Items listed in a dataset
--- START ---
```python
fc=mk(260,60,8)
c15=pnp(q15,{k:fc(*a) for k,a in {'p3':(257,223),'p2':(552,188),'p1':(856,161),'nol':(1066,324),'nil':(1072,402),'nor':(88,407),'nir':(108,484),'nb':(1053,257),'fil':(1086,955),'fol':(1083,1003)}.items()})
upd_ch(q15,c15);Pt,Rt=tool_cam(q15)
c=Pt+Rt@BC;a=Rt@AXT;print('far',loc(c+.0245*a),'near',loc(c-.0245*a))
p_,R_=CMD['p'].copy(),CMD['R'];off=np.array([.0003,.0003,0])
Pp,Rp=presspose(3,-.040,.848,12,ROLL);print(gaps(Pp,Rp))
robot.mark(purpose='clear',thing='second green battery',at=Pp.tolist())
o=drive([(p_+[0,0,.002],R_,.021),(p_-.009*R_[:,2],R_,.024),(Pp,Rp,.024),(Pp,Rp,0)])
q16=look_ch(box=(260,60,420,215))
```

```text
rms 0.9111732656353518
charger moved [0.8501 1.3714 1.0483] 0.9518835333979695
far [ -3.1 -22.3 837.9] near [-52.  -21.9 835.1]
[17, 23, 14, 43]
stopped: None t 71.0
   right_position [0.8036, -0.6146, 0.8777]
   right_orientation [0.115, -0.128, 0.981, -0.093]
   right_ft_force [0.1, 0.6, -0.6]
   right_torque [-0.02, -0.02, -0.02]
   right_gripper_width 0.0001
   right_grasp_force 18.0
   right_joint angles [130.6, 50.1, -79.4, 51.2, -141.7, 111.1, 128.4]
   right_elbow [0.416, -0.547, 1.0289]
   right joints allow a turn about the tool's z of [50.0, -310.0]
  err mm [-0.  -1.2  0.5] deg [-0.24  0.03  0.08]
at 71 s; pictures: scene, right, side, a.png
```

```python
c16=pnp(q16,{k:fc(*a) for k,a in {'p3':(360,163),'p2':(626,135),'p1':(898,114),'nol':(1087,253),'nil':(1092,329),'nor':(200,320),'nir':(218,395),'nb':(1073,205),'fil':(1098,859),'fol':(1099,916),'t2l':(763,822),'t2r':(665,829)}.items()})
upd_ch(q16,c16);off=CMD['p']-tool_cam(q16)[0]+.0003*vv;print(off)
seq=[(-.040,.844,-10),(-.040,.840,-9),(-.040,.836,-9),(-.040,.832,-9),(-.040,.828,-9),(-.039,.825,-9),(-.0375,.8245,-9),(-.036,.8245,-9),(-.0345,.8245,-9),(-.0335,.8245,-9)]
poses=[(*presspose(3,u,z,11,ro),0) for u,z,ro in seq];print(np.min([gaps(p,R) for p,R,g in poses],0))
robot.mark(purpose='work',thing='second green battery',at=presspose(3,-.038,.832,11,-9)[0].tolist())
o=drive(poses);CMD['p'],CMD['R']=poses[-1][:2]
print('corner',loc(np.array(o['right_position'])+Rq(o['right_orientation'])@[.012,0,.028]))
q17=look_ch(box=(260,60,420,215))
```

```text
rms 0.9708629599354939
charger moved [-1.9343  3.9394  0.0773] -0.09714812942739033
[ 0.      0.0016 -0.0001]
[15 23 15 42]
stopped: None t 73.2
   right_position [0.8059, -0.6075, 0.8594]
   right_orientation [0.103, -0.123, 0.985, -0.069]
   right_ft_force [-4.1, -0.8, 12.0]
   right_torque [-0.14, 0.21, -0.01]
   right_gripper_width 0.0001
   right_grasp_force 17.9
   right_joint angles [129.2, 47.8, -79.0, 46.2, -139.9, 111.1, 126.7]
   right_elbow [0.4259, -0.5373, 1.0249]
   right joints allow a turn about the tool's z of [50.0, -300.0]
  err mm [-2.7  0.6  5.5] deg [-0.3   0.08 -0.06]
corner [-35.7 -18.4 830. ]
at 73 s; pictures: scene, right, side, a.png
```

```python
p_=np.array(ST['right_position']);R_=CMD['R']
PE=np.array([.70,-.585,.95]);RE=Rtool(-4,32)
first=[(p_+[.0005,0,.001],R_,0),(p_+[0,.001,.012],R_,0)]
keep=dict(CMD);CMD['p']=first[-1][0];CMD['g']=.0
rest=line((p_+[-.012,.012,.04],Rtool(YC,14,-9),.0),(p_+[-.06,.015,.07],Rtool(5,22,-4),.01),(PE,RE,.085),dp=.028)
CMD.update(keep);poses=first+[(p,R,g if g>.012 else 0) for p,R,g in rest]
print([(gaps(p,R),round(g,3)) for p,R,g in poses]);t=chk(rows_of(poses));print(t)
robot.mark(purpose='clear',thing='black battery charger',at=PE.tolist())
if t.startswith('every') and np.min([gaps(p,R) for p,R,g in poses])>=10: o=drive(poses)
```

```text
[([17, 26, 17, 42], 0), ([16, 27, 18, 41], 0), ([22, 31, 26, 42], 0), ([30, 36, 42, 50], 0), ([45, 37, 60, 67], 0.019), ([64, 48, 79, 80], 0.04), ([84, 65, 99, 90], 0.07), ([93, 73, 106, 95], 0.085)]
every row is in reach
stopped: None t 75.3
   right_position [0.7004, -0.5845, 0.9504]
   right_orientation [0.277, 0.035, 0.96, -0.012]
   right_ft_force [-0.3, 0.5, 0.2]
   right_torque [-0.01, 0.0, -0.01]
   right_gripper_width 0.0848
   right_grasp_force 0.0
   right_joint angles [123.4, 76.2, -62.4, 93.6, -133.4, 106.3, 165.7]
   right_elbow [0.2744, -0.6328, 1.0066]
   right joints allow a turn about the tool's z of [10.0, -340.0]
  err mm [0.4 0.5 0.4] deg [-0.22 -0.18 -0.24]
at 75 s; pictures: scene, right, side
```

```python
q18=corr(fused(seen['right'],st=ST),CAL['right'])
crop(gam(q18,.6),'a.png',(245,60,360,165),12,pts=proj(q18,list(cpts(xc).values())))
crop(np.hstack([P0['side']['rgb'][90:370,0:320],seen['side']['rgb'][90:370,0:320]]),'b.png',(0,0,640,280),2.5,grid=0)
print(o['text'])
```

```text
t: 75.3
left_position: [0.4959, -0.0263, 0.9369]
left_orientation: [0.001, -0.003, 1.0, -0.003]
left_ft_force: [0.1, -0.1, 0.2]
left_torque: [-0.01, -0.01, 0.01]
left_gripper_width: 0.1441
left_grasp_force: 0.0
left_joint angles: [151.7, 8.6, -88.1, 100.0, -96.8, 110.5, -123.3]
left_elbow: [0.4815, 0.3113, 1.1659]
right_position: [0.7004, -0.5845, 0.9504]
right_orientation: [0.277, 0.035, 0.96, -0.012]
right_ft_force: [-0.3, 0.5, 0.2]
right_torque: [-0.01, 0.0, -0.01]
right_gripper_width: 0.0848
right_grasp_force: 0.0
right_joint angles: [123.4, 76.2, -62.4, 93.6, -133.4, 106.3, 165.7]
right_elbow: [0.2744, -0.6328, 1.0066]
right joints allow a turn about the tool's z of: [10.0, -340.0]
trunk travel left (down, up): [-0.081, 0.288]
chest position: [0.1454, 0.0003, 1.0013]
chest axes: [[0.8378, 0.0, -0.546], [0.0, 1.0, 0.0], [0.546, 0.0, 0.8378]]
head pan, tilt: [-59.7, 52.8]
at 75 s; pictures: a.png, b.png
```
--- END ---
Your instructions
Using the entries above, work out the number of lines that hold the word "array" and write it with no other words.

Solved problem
4